Ms. Pease recounts the interview with Sen. Ron Wyden in which a lawyer, presumably someone from NSA, stands off camera proctoring his responses. Ray McGovern deftly disposes of the false equivalency in the President’s speech conflating “civil rights” with “safety”. Professor Pillar frames the discussion in terms of a pendulum’s moment between public outrage and demand for more aggressive measures, noting that the term “data mining” is an unfortunate choice of terminology which conjures suspicion. Suffice to say that the subsequent meta-analysis, whether performed on mined, hoovered, netted or fracked data, would be useless unless the communications it analyzes have been recorded in their entirety. That’s right, they can decide what’s interesting, then return to listen or read the recorded specific contents. But, we are expected to have sympathy for those poor, poor telecom companies who now face public relations recriminations because they were “doing their patriotic duty”.
I think most Americans would agree that recording private communications should be illegal in the first place absent the appropriate specific search warrants. Thankfully, Mr. Ellsberg realistically points out that these surveillance powers, once obtained, are rarely relinquished. They represent “dangerous, unconstitutional activity”, to borrow his words.

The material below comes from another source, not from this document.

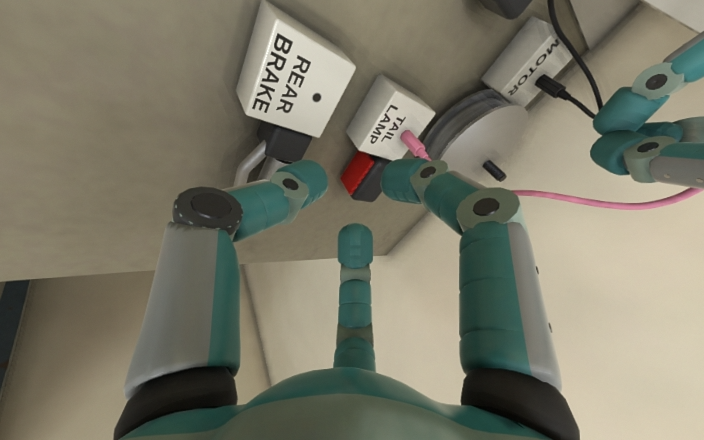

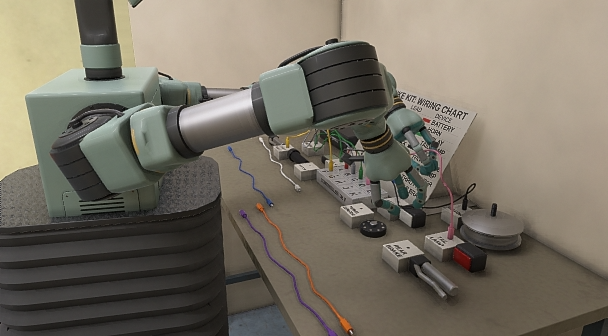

Those who would subscribe to the opinions of some of the disinformation specialists out there would be wise to note that the release of this story was not accomplished by “perfidious Albion” in an attempt to broker an “Anglo-Franco-Neocolonialist” coup. The viciousness with which these leaks have been pursued is not the response of an administration embroiled in a “Seven Days in May” scenario. These policies have been in effect for years, and they are not new. Whistle-blowers have been vigorously pursued because there is more to hide. The interview with Sen. Wyden should have people asking, “Just who the hell is running the show?” Anything less invites a pessimistic answer to Mr. Ellsberg’s question. Is there no return, or is there a way out of the abyss? Maybe it’s time to dust off my old Hallicrafters short wave, and dispense with the internet. At least when you listen to Voice of Russia or China Radio International, there’s no mistaking it’s propaganda. That’s no longer so in America.
J. Edgar HOOVERED, more like.
Why don’t we all just admit it? We’re in Imperial Collapse and will never again be secure. Maybe some day, someone smart will sweep the Neocon detritus off the edge and begin anew. I will be about a Century in my grave.